SEZIONE SESTA CIVILE

SOTTOSEZIONE 1

Composta dagli Ill.mi Sigg.ri Magistrati:

Dott. SCALDAFERRI Andrea – Presidente –

Dott. MELONI Marina – Consigliere –

Dott. ACIERNO Maria – Consigliere –

Dott. NAZZICONE Loredana – rel. Consigliere –

Dott.
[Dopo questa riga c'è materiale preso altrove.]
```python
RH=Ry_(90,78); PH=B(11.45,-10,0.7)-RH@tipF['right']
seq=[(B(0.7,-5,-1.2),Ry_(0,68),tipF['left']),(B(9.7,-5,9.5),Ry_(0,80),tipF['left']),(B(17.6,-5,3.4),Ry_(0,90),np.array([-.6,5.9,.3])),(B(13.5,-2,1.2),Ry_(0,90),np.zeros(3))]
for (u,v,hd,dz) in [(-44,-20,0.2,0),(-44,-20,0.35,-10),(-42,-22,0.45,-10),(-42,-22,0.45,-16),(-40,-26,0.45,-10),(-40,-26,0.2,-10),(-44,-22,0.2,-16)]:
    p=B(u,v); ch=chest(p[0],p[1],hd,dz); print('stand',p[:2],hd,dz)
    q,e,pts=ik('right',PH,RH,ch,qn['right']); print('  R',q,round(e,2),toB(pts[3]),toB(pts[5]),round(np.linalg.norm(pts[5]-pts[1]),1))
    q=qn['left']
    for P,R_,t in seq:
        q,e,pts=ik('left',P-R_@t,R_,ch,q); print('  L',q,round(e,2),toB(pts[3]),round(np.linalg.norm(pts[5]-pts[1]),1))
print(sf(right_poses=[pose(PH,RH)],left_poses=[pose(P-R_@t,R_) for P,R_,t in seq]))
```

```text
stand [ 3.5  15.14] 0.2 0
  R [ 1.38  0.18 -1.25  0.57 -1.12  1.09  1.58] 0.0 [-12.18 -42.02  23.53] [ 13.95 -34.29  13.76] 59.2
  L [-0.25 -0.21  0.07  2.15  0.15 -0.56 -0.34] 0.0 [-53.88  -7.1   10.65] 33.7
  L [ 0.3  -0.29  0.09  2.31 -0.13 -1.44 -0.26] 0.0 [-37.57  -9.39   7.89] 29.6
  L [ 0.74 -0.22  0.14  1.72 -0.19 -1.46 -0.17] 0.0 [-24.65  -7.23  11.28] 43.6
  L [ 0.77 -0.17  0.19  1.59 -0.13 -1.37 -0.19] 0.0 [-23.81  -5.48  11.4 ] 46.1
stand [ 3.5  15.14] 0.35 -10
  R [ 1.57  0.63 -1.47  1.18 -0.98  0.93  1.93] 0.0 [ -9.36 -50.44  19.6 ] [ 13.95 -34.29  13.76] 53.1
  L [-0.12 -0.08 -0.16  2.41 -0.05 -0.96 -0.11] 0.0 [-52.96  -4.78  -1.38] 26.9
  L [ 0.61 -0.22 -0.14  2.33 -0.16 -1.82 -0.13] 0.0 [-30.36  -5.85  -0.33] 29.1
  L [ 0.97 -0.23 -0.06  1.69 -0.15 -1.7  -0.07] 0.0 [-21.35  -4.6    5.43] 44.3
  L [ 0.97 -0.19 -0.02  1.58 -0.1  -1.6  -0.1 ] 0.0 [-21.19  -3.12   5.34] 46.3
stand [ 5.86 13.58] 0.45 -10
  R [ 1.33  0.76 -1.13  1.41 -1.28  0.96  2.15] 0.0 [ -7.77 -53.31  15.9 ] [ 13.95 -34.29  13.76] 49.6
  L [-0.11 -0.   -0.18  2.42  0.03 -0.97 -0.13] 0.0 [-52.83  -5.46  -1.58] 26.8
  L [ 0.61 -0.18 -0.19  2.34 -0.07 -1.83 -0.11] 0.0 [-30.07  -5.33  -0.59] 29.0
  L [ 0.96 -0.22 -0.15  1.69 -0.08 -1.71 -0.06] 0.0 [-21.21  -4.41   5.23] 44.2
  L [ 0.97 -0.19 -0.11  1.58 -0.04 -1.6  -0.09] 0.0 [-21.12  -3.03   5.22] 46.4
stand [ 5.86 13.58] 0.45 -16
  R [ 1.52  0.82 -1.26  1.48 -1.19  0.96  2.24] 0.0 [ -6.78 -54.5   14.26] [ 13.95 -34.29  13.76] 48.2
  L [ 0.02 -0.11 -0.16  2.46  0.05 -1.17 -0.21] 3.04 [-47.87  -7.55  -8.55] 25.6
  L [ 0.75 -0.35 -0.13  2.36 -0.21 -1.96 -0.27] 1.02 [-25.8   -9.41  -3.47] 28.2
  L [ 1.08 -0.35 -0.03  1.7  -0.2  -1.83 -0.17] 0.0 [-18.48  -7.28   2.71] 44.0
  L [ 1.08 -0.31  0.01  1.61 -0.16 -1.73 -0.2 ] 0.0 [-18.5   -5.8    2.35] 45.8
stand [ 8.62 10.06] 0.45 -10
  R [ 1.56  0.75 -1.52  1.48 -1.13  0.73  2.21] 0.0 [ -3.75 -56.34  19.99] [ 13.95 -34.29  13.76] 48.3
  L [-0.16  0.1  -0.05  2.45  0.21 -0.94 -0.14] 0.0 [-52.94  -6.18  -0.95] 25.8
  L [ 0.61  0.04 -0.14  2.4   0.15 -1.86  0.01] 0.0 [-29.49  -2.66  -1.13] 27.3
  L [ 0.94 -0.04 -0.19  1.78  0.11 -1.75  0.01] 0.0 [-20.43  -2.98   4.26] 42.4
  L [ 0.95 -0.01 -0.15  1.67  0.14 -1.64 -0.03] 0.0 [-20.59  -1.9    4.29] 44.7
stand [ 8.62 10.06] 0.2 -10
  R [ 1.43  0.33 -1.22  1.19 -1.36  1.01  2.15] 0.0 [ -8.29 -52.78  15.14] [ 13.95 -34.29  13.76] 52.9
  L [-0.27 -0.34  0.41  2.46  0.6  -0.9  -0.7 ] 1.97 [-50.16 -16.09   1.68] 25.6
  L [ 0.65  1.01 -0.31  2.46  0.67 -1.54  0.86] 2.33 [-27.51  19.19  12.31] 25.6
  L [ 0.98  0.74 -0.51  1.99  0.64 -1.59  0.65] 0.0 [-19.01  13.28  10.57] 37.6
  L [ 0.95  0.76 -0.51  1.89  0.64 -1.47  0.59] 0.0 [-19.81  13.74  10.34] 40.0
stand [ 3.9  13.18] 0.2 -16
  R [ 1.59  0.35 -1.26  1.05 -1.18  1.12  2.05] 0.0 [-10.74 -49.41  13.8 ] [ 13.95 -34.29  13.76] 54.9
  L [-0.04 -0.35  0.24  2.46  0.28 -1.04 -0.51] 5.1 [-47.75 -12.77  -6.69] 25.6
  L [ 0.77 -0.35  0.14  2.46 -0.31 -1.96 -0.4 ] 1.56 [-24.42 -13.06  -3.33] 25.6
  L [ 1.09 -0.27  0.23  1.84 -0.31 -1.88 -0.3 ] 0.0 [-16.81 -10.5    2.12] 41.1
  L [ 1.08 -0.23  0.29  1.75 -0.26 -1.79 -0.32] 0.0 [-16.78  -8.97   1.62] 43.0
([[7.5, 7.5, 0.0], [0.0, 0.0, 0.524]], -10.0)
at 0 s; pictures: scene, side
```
CAIAZZO Rosario – Consigliere –

ha pronunciato la seguente:

ORDINANZA

sul ricorso 26686-2017 proposto da:

O.N.A., elettivamente domiciliata in ROMA, VIA CELIMONTANA 38, presso lo studio dell’avvocato PANARITI PAOLO, rappresentata e difesa dall’avvocato MORANA GIOVANNI A.M.;

– ricorrente –

contro

T.A., elettivamente domiciliato in ROMA, PIAZZA CAVOUR presso la CANCELLERIA della CORTE di CASSAZIONE, rappresentato e difeso dall’avvocato ACTIS GIANLUCA;

– controricorrente –

avverso la sentenza n. 3542/2017 della CORTE D’APPELLO di NAPOLI, depositata il 08/08/2017;

udita la relazione della causa svolta nella camera di consiglio non ptirtec1pa t a del 02/04/2019 dal Consigliere Relatore Dott. NAZZICONE LOREDANA.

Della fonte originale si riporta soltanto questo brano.